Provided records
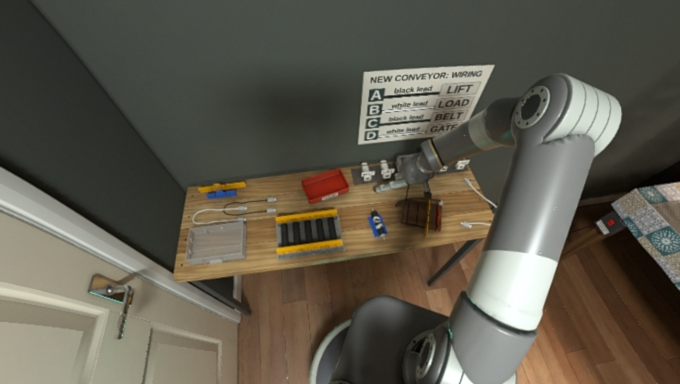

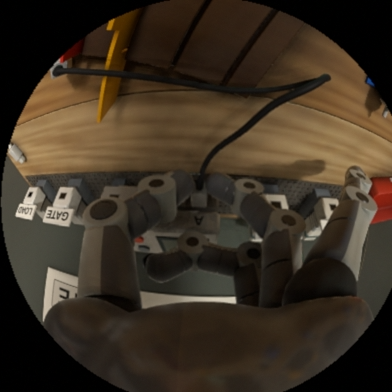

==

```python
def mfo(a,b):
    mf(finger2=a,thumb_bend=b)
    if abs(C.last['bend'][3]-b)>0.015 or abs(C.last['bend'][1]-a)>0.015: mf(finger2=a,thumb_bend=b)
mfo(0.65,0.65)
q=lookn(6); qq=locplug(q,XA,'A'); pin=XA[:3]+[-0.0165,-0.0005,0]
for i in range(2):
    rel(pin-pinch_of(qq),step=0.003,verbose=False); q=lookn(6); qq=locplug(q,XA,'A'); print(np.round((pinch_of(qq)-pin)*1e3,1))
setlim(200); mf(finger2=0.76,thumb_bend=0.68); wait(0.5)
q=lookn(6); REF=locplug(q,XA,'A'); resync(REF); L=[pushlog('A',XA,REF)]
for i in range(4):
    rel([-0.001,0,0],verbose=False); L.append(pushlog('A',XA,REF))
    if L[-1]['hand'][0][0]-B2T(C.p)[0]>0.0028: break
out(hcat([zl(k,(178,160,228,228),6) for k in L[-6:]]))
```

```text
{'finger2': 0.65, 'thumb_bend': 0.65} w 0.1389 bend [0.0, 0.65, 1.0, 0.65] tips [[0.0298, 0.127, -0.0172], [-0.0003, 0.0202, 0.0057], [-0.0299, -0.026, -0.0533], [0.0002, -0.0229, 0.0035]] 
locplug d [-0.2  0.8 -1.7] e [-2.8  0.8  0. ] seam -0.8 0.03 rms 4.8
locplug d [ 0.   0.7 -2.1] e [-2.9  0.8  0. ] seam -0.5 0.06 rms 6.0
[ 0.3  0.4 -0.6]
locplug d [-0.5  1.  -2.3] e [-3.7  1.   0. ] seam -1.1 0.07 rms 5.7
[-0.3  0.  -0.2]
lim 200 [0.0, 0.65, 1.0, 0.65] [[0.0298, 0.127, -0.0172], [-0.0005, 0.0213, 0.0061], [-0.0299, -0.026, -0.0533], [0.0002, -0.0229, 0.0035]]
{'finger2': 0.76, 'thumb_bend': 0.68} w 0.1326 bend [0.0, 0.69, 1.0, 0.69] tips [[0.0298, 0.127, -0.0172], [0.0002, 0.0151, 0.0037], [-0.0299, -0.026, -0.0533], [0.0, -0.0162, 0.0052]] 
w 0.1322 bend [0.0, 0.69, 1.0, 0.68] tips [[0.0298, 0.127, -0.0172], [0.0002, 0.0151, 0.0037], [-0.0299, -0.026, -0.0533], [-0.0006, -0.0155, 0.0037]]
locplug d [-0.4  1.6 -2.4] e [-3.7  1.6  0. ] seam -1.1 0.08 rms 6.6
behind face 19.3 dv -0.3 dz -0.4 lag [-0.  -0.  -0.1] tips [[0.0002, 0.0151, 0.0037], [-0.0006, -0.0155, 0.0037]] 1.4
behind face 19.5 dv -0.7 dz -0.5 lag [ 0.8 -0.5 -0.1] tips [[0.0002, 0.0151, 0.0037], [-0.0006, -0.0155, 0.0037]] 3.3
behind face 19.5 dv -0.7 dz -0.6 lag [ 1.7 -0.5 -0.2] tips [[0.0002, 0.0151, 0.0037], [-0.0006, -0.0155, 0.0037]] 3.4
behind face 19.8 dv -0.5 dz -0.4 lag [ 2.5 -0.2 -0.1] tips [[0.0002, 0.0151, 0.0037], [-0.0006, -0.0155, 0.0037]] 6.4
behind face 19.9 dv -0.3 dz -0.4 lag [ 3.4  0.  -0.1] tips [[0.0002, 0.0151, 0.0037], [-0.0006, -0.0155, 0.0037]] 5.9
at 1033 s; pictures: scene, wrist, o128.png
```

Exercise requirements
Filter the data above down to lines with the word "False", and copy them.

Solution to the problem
    rel(pin-pinch_of(qq),step=0.003,verbose=False); q=lookn(6); qq=locplug(q,XA,'A'); print(np.round((pinch_of(qq)-pin)*1e3,1))
    rel([-0.001,0,0],verbose=False); L.append(pushlog('A',XA,REF))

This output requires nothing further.